Je travaille également avec une ONG humanitaire Terre des Hommes pour la prise en charge des enfants victimes de la soude caustique. C’est-à-dire les enfants qui boivent accidentellement la soude caustique et qui ont l’œsophage complètement fermé, donc on leur met une sonde soit au niveau du nez soit au niveau du ventre. Les cas sont nombreux mais peu connus du grand public. L’idée, c’est de faire connaître pour une meilleure prise en charge.

Vous êtes miss Cedeao, mais vous n’avez pas été miss Guinée. Qu’est ce qui s’est passé entre-temps ?

Ben, j’ai été première dauphine, Miss Guinée. Mais, dans les concours internationaux, c’est écrit que c’est une des miss nationales qui peut représenter le pays. Et donc, je faisais partie du trio miss Guinée, et le choix est tombé sur moi. Et je suis valablement allée représenter mon pays.

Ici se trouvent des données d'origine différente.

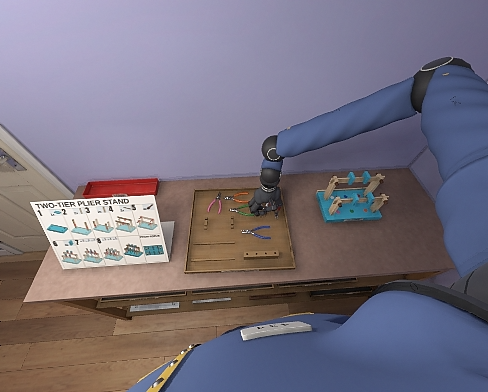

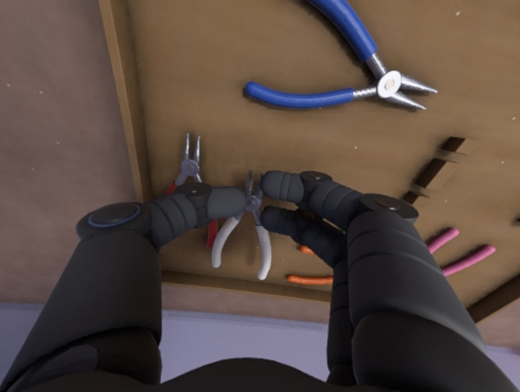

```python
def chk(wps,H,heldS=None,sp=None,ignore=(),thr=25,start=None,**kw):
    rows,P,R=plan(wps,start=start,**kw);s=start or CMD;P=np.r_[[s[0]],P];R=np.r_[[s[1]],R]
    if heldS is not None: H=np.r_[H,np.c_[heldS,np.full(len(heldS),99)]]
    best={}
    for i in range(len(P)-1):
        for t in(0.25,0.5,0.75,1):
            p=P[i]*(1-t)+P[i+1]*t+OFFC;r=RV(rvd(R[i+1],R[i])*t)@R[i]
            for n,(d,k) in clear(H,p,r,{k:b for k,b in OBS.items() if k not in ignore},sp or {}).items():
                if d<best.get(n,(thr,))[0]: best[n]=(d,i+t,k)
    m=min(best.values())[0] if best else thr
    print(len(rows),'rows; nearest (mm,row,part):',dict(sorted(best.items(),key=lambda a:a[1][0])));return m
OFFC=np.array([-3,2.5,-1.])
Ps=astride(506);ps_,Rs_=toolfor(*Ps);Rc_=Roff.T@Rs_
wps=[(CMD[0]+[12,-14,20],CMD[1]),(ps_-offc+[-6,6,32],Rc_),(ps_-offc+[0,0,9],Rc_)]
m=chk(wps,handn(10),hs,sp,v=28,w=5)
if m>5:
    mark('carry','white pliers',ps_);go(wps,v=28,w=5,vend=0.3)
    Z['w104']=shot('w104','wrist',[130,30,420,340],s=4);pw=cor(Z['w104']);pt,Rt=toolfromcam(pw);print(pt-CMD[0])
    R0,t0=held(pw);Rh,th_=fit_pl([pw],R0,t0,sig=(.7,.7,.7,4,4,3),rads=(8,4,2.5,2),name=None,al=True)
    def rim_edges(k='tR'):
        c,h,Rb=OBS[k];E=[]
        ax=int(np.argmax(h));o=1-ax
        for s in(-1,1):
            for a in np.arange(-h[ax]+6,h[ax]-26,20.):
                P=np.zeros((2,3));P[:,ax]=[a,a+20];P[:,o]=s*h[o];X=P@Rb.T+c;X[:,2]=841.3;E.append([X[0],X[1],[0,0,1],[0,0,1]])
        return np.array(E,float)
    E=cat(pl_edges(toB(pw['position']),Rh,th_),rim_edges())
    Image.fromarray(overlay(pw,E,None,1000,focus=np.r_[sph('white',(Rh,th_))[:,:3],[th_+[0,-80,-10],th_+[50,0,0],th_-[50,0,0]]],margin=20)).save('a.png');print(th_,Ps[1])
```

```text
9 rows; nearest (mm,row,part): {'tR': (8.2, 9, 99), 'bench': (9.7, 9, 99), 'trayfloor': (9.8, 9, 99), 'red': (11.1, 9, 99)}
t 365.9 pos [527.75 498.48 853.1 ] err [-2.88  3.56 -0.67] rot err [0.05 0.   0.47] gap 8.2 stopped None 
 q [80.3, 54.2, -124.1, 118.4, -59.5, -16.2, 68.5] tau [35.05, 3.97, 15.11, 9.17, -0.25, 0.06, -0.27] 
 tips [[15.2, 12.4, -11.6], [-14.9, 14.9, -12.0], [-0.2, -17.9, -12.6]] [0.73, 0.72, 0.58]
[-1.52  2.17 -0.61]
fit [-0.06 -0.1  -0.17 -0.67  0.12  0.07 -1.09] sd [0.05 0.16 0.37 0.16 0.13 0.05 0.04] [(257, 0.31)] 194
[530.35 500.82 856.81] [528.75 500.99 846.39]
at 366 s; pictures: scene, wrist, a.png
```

Vous n’avez pas répondu à ma question.

Ben, qu’est-ce qui s’est passé ? Moi, je ne sais pas, le choix est tombé sur moi ! On m’a dit, tu vas aller représenter le pays, j’ai dit qu’il n’y a pas de problème. Je me suis mise au travail, je suis allée et j’ai représenté le pays. Cette question, il faudra peut-être la poser au comité d’organisation. Moi, je ne sais pourquoi, ils m’ont choisie

Mais, vous êtes à Turin pour quelle raison ?

C’est dans le cadre du salon du livre de Turin où la Guinée a un stand. Donc, c’est une continuité avec Harmattan Guinée, donc je suis la mascotte depuis janvier. J’ai fait les 72 heures du livre, le salon du livre de Paris, des interviews avec des hautes personnalités, des ministres, des écrivains. Donc, je suis là dans le cadre de la promotion du livre, de la lecture et de l’éducation en général.

Quels conseils donnerez-vous aux futures candidates pour être miss ?

C’est d’abord de se former parce que c’est ce qui a fait que j’ai été miss CEDEAO, c’est grâce à ce que ce que j’ai dans la tête…. En général, toutes les filles sont belles en Guinée, tout le monde le reconnaît. Mais, ce qui fait la différence, c’est ce que nous avons dans la tête, le bagage intellectuel. Donc, j’exhorte toutes les jeunes filles qui aspirent à être miss Guinée ou miss autres choses, de vraiment se former, il n’y a pas mieux. On peut tout perdre dans la vie, mais ce qu’on a dans la tête, on reste toujours avec.

Et qu’est-ce que vous avez dans la tête ?

(Rires). J’ai un bac plus cinq en Telecom. Et j’aime lire, c’est ce qui améliore tous les jours ma culture générale.

Un dernier mot...

Le dernier mot, c’est à l’endroit de mes compatriotes guinéens. C’est de leur demander de se donner la main pour qu’on puisse aller de l’avant, de se mettre au dessus des clivages ethniques. Je pense que la diversité de nos ethnies fait la richesse de notre pays. Donc, tout cela doit être pris en bien pour se souder pour être au rendez-vous du concert des nations.